MELBOURNE DESIGN WEEK

Established as a city in 1835, Melbourne is a young city with ancient heritage, already host to the Kulin alliance of five Indigenous nations each with a distinct language. The juxtaposition of these histories was confronted at one of the first events of the 2018 Melbourne Design Week with the launch of the book Colony to accompany two National Gallery of Victoria (NGV) exhibitions “Colony: Australia 1770-1861” and “Colony: Frontier Wars”. The book explores Australia’s settler colonial past and the art and design that emerged from this period; the launch acknowledges that the relationships between settlers and the Indigenous people had lasting effects on the culture and design practices of the emergent nation.

 

 

With a program of events, workshops, site visits, talks, and exhibitions, the 2018 Melbourne Design Week explored the production of Australian identity in a postcolonial context, proposing new directions for the practice of design. At a “Design Effects” forum staged by the NGV, Stephen Gilchrist argued a new analytic language is needed to decolonise design, as conventional terms reinforce a European worldview and promote destructive tendencies.

The process of decolonising design also challenges stereotypes about renowned design traditions.

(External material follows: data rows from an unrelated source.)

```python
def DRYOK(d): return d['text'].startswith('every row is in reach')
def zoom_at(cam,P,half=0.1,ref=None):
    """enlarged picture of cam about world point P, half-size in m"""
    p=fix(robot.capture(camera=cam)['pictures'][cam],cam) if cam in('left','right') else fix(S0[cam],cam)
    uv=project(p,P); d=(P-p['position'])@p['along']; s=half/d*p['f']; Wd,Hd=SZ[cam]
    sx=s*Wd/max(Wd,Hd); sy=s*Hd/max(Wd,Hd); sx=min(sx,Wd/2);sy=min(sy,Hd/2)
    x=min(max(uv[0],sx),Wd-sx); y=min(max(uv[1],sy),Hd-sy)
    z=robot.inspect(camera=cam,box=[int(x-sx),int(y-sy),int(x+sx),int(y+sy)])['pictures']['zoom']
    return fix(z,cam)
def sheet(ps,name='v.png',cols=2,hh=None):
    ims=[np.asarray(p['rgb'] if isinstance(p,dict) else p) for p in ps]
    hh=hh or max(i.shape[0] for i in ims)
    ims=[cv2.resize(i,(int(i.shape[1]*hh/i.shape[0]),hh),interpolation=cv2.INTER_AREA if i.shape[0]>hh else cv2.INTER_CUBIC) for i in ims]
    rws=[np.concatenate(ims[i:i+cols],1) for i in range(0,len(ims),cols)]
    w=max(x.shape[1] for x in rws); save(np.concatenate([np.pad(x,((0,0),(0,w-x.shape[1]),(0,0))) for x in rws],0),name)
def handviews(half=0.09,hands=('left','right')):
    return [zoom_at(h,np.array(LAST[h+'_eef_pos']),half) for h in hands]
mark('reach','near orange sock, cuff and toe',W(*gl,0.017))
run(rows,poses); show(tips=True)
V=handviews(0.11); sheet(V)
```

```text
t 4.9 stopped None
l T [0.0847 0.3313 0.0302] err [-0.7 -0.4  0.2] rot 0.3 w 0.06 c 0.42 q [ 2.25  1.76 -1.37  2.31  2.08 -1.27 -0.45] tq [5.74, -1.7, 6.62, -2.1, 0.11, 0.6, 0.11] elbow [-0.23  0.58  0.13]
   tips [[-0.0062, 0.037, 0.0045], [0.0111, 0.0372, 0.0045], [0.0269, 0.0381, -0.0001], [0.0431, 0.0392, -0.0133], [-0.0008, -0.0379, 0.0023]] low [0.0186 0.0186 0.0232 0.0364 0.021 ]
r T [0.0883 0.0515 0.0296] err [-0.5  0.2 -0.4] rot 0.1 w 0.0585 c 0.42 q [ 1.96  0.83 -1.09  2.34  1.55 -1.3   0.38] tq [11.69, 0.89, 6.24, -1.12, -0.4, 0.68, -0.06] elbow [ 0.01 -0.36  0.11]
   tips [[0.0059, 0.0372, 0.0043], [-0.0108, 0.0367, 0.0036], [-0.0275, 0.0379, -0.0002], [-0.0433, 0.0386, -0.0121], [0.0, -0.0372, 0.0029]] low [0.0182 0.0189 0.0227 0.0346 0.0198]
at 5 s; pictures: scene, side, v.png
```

Indigenous architect and Director of Indigenous Architecture and Design Victoria, Jefa Greenaway, believes that Indigenous designers are starting to assert their specific perspectives, “I think there is a bit of a reaction globally around the homogenized global construct of design which could belong anywhere”, he says. During Melbourne Design Week, Indigenous Architecture and Design Victoria launched the International Indigenous Design Charter, to provide a protocol for engagements with Indigenous designers or which intend to use their motifs or totems or imagery.  “People have seldom interfaced with Indigenous culture directly,” says Greenaway, “While there is a desire to find meaningful ways to engage this culture, people struggle with setting up a strategy to ensure its done well”.

One project “Victoria Amazonica”, illustrates successful collaboration between Indigenous and non-Indigenous designers. When asked to collaborate with the NGV, Studio Campana from Brazil proposed a project that would celebrate crafts, engaging different actors. A success both technically and stylistically, “Victoria Amazonica” installation became a natural meeting and discussion place at the entrance to the NGV. With motifs referencing the importance of waterways, it animates the surroundings with life and colours.

In the exhibition “Decoding Design”, there is a sense of confidence playing and joking with different cultural traditions, as designers from three nationalities redesign traditional objects from each other’s cultures: the Jewish menorah, the German cuckoo clock and the Chinese pagoda.

In these ways, Melbourne Design Week questions our assumptions about design as means of reinforcing European culture. As a platform to showcase these unique ideas and projects, it represents Melbourne as a crossroad of different cultural approaches. These Indigenous, settler-colonial and immigrant approaches intersect, contest and combine in new ways, providing new directions in design.